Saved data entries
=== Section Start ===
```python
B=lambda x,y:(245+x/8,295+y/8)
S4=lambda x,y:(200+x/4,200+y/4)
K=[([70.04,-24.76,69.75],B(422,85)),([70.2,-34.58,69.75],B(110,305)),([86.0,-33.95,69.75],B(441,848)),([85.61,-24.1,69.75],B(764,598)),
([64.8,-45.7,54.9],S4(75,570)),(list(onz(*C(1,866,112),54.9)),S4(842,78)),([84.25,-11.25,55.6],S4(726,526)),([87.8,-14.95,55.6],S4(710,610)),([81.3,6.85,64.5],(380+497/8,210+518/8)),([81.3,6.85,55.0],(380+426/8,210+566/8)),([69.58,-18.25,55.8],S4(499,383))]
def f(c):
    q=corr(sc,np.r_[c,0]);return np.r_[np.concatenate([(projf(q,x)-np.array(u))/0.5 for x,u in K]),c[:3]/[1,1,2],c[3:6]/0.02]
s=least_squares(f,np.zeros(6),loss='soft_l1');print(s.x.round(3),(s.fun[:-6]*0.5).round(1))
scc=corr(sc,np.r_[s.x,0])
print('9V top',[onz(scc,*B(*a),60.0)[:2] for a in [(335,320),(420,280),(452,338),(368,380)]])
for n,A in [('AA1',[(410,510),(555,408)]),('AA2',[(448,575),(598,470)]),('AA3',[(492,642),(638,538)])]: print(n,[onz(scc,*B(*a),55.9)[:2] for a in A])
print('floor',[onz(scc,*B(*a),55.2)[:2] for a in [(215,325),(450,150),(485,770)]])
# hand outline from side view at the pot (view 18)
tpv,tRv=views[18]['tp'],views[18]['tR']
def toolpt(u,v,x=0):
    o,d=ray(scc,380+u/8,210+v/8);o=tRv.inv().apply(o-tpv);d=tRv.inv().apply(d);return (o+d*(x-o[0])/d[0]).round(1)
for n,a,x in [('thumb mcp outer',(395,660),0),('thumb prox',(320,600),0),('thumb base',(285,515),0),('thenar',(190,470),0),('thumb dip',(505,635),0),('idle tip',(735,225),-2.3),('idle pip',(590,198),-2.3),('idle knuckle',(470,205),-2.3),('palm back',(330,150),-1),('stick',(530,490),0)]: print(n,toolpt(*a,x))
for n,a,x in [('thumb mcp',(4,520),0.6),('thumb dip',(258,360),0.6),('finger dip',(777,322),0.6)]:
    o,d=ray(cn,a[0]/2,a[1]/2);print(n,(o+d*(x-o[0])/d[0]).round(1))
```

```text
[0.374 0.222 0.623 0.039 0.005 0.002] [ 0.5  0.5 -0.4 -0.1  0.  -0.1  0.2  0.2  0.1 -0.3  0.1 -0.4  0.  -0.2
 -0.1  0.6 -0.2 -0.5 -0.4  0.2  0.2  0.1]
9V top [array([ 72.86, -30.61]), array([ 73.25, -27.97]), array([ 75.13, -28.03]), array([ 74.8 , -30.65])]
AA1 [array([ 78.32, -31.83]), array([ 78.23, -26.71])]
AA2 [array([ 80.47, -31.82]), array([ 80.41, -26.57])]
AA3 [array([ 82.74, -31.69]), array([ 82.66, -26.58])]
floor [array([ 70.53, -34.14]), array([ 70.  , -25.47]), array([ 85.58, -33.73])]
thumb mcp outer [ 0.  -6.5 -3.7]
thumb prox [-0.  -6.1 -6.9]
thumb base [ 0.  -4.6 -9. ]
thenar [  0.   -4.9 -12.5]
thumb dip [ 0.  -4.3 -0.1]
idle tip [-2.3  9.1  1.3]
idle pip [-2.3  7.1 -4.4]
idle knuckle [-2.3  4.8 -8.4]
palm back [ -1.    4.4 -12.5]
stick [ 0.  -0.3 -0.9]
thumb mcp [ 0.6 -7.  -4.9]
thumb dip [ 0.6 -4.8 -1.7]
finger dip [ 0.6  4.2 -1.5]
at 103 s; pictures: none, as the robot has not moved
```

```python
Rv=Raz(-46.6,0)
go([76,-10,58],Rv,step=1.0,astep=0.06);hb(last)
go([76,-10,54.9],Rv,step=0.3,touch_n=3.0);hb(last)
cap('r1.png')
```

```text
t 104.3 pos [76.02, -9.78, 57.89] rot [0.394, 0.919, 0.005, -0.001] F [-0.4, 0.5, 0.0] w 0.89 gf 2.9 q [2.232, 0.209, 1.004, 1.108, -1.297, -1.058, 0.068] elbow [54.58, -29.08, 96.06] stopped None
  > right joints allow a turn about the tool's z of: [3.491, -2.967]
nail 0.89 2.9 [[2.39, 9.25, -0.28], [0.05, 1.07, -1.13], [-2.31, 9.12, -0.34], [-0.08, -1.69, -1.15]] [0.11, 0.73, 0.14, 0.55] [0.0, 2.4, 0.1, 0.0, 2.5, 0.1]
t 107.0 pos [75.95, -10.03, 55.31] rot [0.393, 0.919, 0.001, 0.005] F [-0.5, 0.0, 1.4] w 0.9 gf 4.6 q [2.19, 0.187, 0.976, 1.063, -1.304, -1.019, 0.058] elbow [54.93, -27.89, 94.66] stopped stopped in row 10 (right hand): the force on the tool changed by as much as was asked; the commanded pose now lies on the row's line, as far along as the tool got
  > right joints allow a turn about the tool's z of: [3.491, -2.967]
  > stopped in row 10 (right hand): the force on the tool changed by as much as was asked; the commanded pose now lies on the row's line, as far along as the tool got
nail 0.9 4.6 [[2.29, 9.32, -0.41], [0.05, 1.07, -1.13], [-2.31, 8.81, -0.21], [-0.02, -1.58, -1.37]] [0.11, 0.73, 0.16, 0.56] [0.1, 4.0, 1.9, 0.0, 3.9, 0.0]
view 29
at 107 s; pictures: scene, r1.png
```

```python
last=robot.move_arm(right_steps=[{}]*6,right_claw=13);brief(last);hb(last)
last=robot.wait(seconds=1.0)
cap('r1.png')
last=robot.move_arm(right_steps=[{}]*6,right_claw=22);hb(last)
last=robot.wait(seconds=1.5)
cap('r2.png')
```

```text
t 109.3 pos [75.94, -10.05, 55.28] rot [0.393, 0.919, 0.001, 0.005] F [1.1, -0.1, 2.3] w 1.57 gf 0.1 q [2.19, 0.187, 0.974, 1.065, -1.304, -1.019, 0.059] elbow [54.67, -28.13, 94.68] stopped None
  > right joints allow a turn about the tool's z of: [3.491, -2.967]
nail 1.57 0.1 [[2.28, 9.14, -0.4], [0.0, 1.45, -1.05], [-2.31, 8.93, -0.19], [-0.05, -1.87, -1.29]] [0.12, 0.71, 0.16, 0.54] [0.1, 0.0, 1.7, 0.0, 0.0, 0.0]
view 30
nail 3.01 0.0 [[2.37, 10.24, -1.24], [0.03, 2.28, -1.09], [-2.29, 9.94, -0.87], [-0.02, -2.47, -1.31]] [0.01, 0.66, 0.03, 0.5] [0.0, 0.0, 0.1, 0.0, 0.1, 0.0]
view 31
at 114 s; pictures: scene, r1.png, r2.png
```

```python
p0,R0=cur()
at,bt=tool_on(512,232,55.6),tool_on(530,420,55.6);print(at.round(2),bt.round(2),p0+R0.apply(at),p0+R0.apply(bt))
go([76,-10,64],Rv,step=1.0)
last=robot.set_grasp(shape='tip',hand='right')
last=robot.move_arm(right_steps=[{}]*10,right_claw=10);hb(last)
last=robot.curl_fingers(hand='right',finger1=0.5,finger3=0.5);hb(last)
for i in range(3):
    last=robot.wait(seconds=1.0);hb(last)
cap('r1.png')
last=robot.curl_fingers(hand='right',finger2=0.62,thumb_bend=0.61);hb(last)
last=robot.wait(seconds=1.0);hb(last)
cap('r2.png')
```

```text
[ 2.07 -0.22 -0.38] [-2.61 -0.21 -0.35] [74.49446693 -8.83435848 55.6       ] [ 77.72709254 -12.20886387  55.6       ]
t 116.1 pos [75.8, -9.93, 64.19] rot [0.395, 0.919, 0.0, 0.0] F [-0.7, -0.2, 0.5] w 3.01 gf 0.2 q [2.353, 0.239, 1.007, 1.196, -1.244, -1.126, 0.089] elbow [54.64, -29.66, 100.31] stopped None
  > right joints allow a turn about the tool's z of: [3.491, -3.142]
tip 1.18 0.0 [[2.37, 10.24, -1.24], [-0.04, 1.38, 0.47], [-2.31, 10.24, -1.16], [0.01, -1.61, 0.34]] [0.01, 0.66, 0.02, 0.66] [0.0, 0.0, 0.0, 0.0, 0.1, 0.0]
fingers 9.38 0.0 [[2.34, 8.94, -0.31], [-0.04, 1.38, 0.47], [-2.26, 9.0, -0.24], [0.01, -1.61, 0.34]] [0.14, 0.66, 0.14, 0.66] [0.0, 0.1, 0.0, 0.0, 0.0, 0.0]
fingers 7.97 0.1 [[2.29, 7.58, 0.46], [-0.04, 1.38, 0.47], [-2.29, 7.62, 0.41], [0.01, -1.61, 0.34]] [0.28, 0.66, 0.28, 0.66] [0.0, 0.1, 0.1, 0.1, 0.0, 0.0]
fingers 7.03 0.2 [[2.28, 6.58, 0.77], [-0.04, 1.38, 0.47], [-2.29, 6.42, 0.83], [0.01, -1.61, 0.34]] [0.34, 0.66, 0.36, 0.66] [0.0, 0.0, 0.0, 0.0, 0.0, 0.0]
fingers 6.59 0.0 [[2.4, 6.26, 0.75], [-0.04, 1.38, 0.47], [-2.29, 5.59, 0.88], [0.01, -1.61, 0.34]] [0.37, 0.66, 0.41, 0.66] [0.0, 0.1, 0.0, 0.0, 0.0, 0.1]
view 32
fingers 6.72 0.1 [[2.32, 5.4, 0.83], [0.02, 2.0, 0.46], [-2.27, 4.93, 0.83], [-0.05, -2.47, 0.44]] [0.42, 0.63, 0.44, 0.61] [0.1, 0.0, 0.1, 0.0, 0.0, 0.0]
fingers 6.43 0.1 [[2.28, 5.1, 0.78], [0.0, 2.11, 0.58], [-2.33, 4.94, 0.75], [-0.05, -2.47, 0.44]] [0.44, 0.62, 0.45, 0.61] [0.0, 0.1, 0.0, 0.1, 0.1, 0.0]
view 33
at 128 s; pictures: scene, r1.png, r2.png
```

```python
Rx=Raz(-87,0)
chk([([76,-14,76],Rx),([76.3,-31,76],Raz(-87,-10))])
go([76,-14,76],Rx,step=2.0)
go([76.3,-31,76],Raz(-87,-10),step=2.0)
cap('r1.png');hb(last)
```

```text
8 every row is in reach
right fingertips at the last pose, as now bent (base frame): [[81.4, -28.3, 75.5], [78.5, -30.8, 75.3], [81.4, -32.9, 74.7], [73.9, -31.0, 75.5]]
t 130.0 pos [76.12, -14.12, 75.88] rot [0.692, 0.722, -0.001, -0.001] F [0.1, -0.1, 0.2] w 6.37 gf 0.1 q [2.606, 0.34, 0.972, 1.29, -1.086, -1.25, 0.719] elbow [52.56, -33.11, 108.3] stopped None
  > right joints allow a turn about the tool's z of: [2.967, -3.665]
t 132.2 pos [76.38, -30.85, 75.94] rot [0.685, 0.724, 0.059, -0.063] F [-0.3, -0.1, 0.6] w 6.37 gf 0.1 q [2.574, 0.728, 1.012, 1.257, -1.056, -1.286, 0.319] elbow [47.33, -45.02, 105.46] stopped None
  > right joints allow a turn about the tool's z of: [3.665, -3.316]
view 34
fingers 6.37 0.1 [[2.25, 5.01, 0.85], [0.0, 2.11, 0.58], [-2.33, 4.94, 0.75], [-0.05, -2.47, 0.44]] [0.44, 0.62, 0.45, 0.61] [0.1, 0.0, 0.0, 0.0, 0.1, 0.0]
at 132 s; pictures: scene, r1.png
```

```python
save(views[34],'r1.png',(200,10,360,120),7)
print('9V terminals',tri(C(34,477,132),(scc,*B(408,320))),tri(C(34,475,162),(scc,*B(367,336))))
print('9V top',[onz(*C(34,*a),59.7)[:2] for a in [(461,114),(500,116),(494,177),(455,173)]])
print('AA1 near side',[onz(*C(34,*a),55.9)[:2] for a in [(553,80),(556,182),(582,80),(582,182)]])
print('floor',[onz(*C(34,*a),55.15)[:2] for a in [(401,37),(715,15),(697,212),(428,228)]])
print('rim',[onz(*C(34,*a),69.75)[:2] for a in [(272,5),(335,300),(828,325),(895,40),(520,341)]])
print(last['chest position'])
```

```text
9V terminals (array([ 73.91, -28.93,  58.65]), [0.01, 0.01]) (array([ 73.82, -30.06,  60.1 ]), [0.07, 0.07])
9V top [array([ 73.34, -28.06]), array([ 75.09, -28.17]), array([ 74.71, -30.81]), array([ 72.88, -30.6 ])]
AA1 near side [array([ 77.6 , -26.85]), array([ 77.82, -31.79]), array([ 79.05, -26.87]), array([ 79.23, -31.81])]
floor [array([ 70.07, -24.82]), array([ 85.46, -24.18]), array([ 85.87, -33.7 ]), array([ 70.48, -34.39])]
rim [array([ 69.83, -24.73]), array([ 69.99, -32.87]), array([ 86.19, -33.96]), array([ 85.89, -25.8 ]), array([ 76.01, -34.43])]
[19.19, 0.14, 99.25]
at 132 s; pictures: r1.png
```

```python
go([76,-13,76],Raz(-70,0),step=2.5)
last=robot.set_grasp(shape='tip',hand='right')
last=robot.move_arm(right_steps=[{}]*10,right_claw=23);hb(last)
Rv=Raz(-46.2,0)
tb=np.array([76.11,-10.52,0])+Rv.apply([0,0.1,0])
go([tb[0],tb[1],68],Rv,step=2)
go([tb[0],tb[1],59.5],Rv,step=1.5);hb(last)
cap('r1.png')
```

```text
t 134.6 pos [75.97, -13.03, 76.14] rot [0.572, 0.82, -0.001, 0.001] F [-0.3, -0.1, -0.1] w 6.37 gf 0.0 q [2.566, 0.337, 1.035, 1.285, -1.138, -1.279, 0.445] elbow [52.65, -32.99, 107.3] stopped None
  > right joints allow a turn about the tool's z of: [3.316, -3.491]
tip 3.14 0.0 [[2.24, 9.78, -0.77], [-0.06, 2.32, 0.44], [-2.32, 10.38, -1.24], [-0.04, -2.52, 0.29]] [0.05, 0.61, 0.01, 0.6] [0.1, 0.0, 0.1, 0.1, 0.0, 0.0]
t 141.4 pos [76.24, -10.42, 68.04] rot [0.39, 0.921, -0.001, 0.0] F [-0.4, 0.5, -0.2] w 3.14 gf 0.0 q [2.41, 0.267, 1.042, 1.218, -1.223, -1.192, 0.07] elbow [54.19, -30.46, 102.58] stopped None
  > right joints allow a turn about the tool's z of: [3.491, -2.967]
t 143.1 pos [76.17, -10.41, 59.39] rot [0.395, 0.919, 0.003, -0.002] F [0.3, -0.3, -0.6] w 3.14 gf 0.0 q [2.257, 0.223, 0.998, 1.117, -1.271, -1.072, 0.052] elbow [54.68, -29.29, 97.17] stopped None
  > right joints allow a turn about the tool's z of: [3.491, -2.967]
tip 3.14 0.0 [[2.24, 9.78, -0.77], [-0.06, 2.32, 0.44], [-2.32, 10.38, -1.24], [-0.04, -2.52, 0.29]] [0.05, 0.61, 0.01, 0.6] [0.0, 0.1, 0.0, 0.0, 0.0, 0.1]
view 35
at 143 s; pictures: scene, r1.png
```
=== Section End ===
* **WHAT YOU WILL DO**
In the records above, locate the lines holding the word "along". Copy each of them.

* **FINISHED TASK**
t 107.0 pos [75.95, -10.03, 55.31] rot [0.393, 0.919, 0.001, 0.005] F [-0.5, 0.0, 1.4] w 0.9 gf 4.6 q [2.19, 0.187, 0.976, 1.063, -1.304, -1.019, 0.058] elbow [54.93, -27.89, 94.66] stopped stopped in row 10 (right hand): the force on the tool changed by as much as was asked; the commanded pose now lies on the row's line, as far along as the tool got
  > stopped in row 10 (right hand): the force on the tool changed by as much as was asked; the commanded pose now lies on the row's line, as far along as the tool got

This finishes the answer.